Re: Need help understanding my radiator hydraulics

Reply #50
@Jerry I don't have a dash switch to override the 190 degree fan motor switch either. I do have the Aux Fan switch and I just happen to figure out where that pump is while laying on my back under the coach entertaining myself with the hydraulics system. My solenoid was disconnected and so is the power to the hi/low switch. The power wire is just hanging there. Now that I know yours is hooked up to the Aux switch I probably power if there since I can use the fuse as a switch for the hi/low if I want to test/play with it! I tend to stay away from the cold so don't need the extra heat to the dash all that often. :)

I've been thinking about what Alan said about heating up the Sun Hydraulics block and pulling out the relief cartridge. This makes a lot of sense. With the SH block being made of aluminum it should expand more readily than the steel cartridge. In theory should allow me to get it off. That's my dream for today anyway. Once I have the cartridge I can just visit some of the friendly hydraulic shops here in town and in exchange for some cash money american walk out with a repaired/new one. Yeah! I had thought about using heat but was worried about ruining the o-rings but duh...  those are replaceable and if I get a new one I bet it comes with o-rings.

And I'd love to sit down with you over a fried shrimp lo-boy and a root beer! Won't be this year we will be in PNW but you never know maybe next year.

see ya
ken
The selected media item is not currently available.ken & dori hathaway & Big Agnes
🍺1992 U300 GrandVilla WTBI #4150 FOT FBP 2011
✨6V-92TA DDEC Parlor Coach 350HP Series 92
🏁2011 Nissan XTerra Pro-4X

Re: Need help understanding my radiator hydraulics

Reply #51
Ken,

It might be easier to remove the reservoir tank before trying to remove the Sun Hydraulics valve.  The reservoir looks like like it is strapped in with metal straps and not welded in place.  If you can disconnect the hoses and remove the reservoir with the valve attached then you can be more careful and turn it upside down to soak the threads on the valve with a rust buster before trying to break it loose.
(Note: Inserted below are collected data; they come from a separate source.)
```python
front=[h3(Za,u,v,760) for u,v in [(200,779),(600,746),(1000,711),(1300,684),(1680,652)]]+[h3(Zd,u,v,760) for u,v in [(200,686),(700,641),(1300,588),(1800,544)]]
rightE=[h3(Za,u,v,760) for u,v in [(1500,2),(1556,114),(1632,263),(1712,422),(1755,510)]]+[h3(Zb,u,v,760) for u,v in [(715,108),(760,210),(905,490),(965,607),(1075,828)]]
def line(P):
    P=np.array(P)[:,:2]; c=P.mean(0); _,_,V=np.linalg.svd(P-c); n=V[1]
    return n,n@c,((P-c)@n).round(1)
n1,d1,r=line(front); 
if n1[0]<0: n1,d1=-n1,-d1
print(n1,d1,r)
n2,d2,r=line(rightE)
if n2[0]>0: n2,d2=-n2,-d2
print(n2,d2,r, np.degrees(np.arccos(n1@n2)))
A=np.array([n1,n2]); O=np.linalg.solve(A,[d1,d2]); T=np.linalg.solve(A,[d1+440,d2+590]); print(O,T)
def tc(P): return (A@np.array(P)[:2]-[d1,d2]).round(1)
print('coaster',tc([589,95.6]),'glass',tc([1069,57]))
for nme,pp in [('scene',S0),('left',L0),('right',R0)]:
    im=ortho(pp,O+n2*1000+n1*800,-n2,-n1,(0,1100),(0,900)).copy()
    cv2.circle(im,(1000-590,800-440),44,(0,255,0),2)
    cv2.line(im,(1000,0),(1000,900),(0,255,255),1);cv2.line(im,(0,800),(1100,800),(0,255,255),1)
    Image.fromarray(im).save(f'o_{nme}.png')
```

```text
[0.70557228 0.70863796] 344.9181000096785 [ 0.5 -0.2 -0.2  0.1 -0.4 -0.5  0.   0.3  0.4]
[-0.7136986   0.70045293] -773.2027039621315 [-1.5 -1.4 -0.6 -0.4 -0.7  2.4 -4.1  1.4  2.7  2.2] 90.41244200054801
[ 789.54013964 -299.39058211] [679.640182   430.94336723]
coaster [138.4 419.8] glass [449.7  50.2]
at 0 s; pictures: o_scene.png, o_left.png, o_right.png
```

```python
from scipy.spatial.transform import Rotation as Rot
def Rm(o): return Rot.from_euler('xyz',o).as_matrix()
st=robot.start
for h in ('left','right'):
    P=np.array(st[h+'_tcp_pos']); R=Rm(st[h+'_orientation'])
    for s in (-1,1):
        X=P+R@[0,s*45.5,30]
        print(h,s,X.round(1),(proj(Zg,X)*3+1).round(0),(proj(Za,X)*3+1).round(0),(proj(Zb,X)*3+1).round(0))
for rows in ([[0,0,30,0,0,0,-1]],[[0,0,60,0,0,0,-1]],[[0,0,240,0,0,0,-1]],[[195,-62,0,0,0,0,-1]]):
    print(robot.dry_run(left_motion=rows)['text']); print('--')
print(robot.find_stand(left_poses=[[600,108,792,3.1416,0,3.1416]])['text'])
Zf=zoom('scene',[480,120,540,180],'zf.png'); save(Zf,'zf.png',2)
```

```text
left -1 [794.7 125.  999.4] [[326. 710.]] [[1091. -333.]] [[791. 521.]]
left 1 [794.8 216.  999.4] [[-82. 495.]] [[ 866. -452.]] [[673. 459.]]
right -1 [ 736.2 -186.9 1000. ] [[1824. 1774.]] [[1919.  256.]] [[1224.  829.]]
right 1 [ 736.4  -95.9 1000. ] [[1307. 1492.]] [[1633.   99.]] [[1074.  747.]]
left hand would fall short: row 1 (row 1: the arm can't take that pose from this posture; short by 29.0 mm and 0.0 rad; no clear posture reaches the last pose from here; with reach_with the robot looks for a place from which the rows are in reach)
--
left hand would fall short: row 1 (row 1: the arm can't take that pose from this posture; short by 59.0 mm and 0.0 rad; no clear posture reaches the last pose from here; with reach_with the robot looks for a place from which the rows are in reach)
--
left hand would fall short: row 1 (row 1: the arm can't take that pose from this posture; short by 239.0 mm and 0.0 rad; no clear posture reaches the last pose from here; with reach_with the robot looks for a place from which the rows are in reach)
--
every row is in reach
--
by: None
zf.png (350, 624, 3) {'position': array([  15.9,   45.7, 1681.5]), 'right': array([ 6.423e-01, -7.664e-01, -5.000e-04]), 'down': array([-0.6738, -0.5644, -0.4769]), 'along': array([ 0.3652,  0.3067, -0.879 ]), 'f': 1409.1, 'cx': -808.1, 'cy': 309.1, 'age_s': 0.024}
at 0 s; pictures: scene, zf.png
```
Can you feel the pump in the fan motor working when you turn it by hand?

Jerry aka Murph
The selected media item is not currently available.
Jerry and Cindy Maddux
1993 U300/36WTBI DD6v92TA
build 4271  "Miss Lou"
1995 suzuki sidekick 4x4 toad
Gulfport, Ms

"Pride of Ownership"

Re: Need help understanding my radiator hydraulics

Reply #52
Success! The Sun Hydraulics valve is off. Put some PB Buster on it, then some heat, then a wrench with another wrench as an extension, then some brute force and off it came.

I'm pretty sure the internal spring is broken. When I shake it back and forth I can hear it rattle. The part number is RPGC JAN. I've already found a couple on ebay rpgc jan in Business & Industrial | eBay for less than $50. I'm checking with a shop here in town to see if they can get it for me. It will take a few days before I'll have one in my hands. Looks like I get a few days off! :)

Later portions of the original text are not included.